| | Robert, I don't think you have to flatter or kiss up to people to succeed socially -- NOR do I think that integrity requires you to say everything that you think on every occasion, in the most blunt and abrasive manner possible.
There IS such a thing as being prudent as to when you open your mouth, and when you don't -- and how you phrase criticisms. If a person has mixed premises (most do), you can simply say, "I disagree," with a smile. The words tell him that you don't buy his ideas; the smile tells him that you don't consider him to be a monster for holding those ideas.
If you know someone who has many good qualities, and many values to offer you -- but who is deeply Christian -- there is an easy way to proceed: limit your association to those non-religious values and interests that you share, and just don't discuss religion. If the person brings up religion, change the subject. Most people will take the hint. If he insists on continuing, say (with that smile, because he is a friend), "Well, I don't share your religious views; and I would hate for those kinds of private matters ever to get in the way of our friendship." Then smile some more.
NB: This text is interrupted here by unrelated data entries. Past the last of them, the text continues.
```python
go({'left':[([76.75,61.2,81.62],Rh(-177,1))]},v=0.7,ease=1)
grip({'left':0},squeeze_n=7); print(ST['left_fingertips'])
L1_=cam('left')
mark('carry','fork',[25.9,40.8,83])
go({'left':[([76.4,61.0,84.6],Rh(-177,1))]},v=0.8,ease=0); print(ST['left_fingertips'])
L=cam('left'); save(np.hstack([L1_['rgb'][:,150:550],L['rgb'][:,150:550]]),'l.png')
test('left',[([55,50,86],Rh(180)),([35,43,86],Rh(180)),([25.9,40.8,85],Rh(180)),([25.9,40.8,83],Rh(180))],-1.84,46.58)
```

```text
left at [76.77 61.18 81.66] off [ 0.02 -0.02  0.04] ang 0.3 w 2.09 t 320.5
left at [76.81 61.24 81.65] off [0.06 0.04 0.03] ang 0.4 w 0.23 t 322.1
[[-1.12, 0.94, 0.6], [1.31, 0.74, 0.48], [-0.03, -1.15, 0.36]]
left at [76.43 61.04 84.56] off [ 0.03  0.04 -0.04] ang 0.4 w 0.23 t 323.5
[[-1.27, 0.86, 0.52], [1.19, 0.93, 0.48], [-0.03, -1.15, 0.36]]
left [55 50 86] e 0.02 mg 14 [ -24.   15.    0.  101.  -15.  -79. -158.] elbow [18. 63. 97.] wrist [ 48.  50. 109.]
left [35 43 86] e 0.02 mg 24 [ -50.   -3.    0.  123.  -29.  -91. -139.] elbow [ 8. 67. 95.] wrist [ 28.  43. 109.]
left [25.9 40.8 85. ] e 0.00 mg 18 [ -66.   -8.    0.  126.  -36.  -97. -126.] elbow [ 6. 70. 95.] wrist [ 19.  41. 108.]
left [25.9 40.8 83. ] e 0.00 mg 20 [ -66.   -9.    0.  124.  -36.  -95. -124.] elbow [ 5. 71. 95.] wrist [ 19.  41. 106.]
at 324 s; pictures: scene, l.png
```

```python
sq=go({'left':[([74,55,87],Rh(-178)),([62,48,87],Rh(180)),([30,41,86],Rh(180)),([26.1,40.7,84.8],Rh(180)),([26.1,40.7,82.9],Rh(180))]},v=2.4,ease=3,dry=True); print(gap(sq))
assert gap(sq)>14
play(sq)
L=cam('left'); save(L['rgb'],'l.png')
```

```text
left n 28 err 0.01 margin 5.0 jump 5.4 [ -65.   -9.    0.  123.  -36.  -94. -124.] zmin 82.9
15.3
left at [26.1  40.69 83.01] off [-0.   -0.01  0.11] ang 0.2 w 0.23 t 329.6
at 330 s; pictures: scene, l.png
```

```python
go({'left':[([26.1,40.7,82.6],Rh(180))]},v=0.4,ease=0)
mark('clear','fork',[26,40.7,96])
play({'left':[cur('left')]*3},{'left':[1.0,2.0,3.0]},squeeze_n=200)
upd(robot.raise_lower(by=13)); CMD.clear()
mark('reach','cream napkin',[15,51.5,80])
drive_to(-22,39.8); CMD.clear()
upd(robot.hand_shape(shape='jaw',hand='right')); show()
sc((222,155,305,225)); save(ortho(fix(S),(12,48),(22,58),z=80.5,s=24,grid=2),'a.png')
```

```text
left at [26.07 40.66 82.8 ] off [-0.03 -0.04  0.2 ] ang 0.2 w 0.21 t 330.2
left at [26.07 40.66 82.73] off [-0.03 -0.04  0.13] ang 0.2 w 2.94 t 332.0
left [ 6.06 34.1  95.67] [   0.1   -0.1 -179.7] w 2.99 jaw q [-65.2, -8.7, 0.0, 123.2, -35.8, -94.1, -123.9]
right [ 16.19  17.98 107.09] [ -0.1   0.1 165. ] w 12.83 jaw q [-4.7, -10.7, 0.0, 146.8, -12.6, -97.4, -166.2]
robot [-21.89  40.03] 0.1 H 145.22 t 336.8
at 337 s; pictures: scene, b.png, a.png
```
He'll probably never again discuss religion with you.
That sort of thing. I believe about 95% of potential conflicts of this kind can be deflected or avoided, without the slightest breach of integrity, the slightest falsehood.
Only those who view their lives as being missionaries for Objectivism -- who see each social encounter as a Battle of Premises, and who believe they must zealously spread the word to everyone they meet -- will feel compelled to walk around with a philosophical chip on their shoulders. You can succeed with most people in everyday life simply by exuding benevolence, and by expecting it in return...and by steering diplomatically around approaching shoals.
Only when confronted directly on matters of conviction do I believe that you are obligated to take a clear, blunt moral stand. But if you don't have that chip on your shoulder, you'll find that such occasions are remarkably rare.
Incidentally, my Summer Seminar lecture, "The Anatomy of Cooperation," focuses directly on the issues of integrity and "compromise" in social settings. TAS should be posting it online before long; I think it addresses many of the issues implied in this thread.